6. During the hearing of the appeal before the Commissioner of Income-tax (Appeals) which ended in his order dated November 19, 1983, the assessee argued that the sum of Rs. 54,000 added by the Income-tax Officer for the assessment year 1971-72 came out of the sum of Rs. 60,000 voluntarily disclosed as income by him for the assessment year 1970-71 and, therefore, the sum of Rs. 54,000 cannot be regarded as undisclosed income after the above declaration. The appellate authority and the Appellate Tribunal accepted this contention. Paragraph 8 of the judgment of the appellate authority referred to the certificate issued by the Commissioner of Income-tax under Section 8(2) of the Act and drew the inference

that, since the assessee had disclosed an income of Rs. 60,000 for the assessment year 1970-71, the sum of Rs. 54,000 was out of the disclosed income of Rs. 60,000. On this reasoning, the addition made by the Income-tax Officer was deleted. The Appellate Tribunal, in paragraph 4 of the judgment, also referred to the certificate dated February 27, 1979, and held that it was reasonable to accept the assessee’s plea that the above sum of Rs. 54,000 was out of the disclosed income of Rs. 60,000. The above reasoning and findings are challenged by the Revenue.
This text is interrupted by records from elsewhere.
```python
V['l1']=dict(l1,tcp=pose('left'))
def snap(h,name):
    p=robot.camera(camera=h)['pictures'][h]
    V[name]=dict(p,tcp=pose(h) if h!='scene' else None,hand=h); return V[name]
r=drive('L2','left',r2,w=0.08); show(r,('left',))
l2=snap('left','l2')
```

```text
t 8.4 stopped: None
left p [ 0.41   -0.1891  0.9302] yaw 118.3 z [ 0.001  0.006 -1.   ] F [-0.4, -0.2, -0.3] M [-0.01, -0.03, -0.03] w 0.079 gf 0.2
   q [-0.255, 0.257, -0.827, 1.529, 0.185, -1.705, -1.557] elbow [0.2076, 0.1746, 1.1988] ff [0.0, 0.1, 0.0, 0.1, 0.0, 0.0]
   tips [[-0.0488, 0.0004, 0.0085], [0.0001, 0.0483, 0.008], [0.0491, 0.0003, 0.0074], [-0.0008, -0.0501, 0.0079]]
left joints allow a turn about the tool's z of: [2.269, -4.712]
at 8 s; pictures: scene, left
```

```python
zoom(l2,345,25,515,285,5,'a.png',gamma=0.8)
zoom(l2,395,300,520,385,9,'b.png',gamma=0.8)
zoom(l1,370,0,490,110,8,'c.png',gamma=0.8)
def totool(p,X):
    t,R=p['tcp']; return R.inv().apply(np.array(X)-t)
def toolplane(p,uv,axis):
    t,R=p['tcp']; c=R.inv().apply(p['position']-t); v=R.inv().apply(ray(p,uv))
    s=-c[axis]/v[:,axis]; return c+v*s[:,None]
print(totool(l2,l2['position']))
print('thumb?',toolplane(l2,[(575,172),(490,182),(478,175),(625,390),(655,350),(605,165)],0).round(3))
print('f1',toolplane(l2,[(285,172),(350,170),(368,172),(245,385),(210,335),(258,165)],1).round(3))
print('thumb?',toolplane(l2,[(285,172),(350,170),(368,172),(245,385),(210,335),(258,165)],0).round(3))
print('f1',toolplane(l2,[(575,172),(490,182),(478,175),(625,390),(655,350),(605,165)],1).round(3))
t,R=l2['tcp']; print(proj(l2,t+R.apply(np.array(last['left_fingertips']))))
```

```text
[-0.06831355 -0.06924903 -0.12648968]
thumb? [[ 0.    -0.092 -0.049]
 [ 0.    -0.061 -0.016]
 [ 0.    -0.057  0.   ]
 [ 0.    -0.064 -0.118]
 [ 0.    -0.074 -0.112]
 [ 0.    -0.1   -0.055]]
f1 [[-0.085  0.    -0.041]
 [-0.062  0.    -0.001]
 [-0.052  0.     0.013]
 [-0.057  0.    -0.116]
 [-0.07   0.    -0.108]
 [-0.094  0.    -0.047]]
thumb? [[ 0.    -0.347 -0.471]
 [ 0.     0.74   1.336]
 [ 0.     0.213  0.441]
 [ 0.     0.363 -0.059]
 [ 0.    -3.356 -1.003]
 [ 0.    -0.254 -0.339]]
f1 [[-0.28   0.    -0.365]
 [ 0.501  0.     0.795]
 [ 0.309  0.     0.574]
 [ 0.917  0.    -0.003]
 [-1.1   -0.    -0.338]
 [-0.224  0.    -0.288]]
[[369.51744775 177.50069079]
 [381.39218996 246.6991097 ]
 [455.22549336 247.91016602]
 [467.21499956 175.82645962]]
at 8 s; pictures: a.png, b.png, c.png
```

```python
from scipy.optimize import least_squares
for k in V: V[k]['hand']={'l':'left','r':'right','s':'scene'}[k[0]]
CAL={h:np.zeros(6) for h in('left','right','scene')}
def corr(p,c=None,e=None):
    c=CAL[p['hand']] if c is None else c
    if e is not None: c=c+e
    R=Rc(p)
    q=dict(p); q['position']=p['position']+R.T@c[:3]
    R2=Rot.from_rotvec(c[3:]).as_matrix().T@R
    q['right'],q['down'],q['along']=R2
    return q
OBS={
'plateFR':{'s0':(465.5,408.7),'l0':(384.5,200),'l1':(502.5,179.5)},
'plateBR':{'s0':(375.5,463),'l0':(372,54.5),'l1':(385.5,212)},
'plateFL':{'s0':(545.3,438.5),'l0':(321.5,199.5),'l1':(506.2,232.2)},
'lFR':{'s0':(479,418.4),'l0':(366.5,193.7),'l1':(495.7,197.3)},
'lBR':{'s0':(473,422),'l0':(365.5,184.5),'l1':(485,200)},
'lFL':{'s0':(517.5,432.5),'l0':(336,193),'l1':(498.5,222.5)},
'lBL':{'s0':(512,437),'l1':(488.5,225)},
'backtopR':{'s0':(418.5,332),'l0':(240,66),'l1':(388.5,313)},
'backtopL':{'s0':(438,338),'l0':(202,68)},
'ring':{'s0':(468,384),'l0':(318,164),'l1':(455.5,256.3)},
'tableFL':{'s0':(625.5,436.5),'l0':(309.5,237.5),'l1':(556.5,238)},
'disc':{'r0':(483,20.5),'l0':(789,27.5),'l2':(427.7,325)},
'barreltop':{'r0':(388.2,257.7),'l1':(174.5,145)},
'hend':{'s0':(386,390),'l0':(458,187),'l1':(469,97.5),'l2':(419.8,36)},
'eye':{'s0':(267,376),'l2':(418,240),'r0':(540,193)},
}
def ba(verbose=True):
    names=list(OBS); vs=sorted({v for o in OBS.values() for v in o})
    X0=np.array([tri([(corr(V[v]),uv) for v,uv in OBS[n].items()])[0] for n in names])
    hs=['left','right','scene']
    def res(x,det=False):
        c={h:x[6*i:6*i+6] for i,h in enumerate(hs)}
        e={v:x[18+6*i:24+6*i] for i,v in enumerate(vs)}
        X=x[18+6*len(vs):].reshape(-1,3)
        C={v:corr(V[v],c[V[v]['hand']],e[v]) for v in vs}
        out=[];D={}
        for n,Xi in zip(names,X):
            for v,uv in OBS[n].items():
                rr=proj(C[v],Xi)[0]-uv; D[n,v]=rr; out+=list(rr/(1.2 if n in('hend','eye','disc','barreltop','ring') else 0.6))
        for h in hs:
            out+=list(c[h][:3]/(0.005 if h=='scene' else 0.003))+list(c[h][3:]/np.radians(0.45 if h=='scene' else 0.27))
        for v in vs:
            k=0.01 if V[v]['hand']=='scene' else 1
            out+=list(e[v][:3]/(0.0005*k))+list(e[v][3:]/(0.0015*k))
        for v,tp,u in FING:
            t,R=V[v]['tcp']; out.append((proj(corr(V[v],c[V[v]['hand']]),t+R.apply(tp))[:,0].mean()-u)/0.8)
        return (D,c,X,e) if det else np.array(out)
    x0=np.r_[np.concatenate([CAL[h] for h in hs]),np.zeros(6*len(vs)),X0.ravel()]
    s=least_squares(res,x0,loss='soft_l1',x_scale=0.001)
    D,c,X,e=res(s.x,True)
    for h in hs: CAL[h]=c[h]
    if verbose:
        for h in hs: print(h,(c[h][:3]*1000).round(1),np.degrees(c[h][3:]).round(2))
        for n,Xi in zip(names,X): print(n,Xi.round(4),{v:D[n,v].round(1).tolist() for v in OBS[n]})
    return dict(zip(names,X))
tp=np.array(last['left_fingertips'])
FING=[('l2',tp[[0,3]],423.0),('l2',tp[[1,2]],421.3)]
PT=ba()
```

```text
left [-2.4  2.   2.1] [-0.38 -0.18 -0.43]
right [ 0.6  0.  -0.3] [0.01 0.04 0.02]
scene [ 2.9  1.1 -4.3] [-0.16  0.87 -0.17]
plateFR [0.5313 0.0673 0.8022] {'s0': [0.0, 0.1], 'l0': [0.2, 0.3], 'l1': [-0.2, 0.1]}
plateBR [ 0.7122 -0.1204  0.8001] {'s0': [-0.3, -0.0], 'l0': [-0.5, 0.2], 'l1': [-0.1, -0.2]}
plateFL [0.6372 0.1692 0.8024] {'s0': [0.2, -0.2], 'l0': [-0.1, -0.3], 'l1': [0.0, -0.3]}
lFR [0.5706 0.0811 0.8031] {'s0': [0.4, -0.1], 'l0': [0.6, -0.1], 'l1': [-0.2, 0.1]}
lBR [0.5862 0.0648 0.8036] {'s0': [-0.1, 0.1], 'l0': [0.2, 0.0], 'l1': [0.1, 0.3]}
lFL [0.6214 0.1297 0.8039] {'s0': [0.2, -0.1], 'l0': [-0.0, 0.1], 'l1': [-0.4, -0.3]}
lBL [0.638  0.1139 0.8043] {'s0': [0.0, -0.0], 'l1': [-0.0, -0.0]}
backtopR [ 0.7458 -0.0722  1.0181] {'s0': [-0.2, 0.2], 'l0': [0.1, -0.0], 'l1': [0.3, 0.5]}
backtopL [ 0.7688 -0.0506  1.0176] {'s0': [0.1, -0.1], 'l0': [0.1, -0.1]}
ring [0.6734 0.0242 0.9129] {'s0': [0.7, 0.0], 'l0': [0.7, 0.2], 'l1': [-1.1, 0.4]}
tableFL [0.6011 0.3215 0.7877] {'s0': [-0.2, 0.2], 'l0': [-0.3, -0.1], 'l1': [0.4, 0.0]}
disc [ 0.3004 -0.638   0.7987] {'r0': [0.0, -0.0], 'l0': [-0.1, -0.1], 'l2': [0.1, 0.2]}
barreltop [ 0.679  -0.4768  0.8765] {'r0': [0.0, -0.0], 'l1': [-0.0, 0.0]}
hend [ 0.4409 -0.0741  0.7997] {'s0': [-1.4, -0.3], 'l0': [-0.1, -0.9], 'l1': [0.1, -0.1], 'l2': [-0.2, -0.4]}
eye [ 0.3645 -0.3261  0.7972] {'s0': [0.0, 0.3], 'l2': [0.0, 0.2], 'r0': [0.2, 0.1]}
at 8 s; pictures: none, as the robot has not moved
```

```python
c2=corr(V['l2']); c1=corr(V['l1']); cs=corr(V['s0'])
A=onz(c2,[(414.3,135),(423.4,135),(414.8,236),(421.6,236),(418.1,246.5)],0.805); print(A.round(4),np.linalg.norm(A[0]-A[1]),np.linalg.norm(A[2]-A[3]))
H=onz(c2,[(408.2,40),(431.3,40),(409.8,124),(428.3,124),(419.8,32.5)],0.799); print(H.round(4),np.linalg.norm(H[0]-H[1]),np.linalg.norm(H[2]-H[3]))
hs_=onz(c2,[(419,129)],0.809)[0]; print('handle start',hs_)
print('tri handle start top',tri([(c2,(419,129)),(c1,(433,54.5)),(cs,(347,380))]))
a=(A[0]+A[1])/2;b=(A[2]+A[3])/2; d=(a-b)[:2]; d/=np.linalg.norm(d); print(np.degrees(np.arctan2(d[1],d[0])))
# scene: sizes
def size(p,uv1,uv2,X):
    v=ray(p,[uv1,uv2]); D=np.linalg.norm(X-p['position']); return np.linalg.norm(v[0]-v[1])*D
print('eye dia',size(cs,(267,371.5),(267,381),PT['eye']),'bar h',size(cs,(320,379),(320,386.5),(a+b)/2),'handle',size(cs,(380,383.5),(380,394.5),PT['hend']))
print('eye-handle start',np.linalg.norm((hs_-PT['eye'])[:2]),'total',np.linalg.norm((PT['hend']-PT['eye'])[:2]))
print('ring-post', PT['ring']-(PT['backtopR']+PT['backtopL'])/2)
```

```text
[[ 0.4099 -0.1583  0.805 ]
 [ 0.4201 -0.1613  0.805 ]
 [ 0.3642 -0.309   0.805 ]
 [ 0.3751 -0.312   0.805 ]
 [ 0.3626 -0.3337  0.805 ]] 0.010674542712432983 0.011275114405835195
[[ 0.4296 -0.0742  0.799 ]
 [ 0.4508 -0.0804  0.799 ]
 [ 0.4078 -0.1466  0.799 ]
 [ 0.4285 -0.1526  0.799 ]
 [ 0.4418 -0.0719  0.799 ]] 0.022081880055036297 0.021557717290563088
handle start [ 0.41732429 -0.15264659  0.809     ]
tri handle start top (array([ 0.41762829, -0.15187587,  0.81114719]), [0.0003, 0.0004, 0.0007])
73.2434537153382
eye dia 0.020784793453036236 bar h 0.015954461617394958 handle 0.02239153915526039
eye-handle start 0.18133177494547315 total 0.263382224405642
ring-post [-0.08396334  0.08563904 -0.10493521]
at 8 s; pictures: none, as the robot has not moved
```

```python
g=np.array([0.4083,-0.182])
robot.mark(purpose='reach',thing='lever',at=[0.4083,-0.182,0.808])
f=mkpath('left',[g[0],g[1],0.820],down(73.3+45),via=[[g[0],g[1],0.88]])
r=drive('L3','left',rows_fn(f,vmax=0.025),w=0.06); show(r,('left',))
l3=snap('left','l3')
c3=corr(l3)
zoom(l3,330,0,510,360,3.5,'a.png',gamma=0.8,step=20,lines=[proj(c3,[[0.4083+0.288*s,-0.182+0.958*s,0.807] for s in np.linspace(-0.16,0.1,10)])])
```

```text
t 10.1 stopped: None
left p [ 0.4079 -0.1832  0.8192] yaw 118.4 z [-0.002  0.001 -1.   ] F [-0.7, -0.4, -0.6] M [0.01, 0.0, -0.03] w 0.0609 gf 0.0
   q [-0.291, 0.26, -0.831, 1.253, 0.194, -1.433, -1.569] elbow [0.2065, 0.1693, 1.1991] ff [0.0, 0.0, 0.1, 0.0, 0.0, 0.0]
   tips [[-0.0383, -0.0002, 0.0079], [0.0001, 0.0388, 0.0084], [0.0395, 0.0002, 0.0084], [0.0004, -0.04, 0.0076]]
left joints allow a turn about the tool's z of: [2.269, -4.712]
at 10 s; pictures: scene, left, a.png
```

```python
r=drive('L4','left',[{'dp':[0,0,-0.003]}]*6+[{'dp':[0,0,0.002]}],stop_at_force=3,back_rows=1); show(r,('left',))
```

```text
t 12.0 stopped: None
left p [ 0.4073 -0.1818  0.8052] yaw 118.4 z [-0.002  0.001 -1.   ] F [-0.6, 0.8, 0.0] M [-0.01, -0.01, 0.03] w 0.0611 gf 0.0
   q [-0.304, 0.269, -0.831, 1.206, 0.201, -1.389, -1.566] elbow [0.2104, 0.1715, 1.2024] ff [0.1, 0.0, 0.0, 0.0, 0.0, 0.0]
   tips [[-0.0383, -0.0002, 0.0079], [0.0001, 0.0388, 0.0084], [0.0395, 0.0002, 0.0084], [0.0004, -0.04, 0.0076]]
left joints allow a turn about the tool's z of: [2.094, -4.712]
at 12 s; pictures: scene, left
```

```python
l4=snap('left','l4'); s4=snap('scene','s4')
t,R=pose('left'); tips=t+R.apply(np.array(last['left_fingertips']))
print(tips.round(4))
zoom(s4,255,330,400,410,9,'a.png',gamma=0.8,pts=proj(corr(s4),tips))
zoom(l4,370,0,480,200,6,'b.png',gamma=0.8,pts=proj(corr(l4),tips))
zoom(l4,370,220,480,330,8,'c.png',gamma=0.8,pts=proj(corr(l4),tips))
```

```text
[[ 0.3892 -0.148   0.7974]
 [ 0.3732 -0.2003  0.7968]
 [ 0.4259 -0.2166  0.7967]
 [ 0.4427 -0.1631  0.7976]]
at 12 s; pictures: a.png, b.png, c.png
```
7. It is contended by the assessee that the above finding recorded by the appellate authority and the Appellate Tribunal is a finding of fact which cannot be interfered with in a reference. If this finding is based on some evidence, the court of reference may not reappreciate the evidence to come to a different conclusion. The court also will not examine the sufficiency of evidence. If the finding is based on no evidence, the question will not be regarded as a question of fact but one of law. There is no dispute that the only evidence produced by the assessee before the appellate authority before whom this contention was raised first was the certificate dated February 27, 1979, issued by the Commissioner of Income-tax under Section 8(2) of the Disclosure Act stating that the assessee has voluntarily disclosed the income of Rs. 60,000 for the assessment year 1970-71, paid Rs. 22,250 as income-tax thereon and invested Rs. 3,000 in securities as required under the law. The question is whether this certificate can be regarded as evidence showing that a sum of Rs. 54,000 was provided out of the disclosed income of Rs. 60,000.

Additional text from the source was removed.